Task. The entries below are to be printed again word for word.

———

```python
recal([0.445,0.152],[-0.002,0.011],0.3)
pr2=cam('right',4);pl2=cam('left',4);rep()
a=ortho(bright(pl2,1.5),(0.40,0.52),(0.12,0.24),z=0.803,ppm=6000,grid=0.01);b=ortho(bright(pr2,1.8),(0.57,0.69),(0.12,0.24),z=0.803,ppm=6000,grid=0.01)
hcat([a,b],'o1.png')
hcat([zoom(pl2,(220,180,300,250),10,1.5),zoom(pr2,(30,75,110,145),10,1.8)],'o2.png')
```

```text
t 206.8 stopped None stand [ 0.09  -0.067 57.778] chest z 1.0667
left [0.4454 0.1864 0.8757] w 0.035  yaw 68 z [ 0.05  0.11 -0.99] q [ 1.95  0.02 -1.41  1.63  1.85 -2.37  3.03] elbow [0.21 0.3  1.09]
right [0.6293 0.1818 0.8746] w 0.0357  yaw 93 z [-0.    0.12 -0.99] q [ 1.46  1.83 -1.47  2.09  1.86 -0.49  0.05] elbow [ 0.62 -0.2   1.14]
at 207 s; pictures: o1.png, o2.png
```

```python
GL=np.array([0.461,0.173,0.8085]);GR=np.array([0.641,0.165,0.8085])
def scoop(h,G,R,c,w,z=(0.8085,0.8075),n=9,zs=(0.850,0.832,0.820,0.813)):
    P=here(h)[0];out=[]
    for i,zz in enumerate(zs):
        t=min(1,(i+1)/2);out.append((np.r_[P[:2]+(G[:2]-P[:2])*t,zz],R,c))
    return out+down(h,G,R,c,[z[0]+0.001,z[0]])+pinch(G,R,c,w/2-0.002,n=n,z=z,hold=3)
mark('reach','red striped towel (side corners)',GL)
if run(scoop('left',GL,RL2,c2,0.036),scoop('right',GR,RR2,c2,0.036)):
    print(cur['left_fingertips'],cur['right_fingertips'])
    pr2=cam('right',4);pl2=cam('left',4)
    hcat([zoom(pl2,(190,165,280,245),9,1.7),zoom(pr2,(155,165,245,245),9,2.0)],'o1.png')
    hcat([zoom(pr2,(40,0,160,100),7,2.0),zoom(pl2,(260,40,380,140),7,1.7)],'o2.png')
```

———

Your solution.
```python
recal([0.445,0.152],[-0.002,0.011],0.3)
pr2=cam('right',4);pl2=cam('left',4);rep()
a=ortho(bright(pl2,1.5),(0.40,0.52),(0.12,0.24),z=0.803,ppm=6000,grid=0.01);b=ortho(bright(pr2,1.8),(0.57,0.69),(0.12,0.24),z=0.803,ppm=6000,grid=0.01)
hcat([a,b],'o1.png')
hcat([zoom(pl2,(220,180,300,250),10,1.5),zoom(pr2,(30,75,110,145),10,1.8)],'o2.png')
```

```text
t 206.8 stopped None stand [ 0.09  -0.067 57.778] chest z 1.0667
left [0.4454 0.1864 0.8757] w 0.035  yaw 68 z [ 0.05  0.11 -0.99] q [ 1.95  0.02 -1.41  1.63  1.85 -2.37  3.03] elbow [0.21 0.3  1.09]
right [0.6293 0.1818 0.8746] w 0.0357  yaw 93 z [-0.    0.12 -0.99] q [ 1.46  1.83 -1.47  2.09  1.86 -0.49  0.05] elbow [ 0.62 -0.2   1.14]
at 207 s; pictures: o1.png, o2.png
```

```python
GL=np.array([0.461,0.173,0.8085]);GR=np.array([0.641,0.165,0.8085])
def scoop(h,G,R,c,w,z=(0.8085,0.8075),n=9,zs=(0.850,0.832,0.820,0.813)):
    P=here(h)[0];out=[]
    for i,zz in enumerate(zs):
        t=min(1,(i+1)/2);out.append((np.r_[P[:2]+(G[:2]-P[:2])*t,zz],R,c))
    return out+down(h,G,R,c,[z[0]+0.001,z[0]])+pinch(G,R,c,w/2-0.002,n=n,z=z,hold=3)
mark('reach','red striped towel (side corners)',GL)
if run(scoop('left',GL,RL2,c2,0.036),scoop('right',GR,RR2,c2,0.036)):
    print(cur['left_fingertips'],cur['right_fingertips'])
    pr2=cam('right',4);pl2=cam('left',4)
    hcat([zoom(pl2,(190,165,280,245),9,1.7),zoom(pr2,(155,165,245,245),9,2.0)],'o1.png')
    hcat([zoom(pr2,(40,0,160,100),7,2.0),zoom(pl2,(260,40,380,140),7,1.7)],'o2.png')
```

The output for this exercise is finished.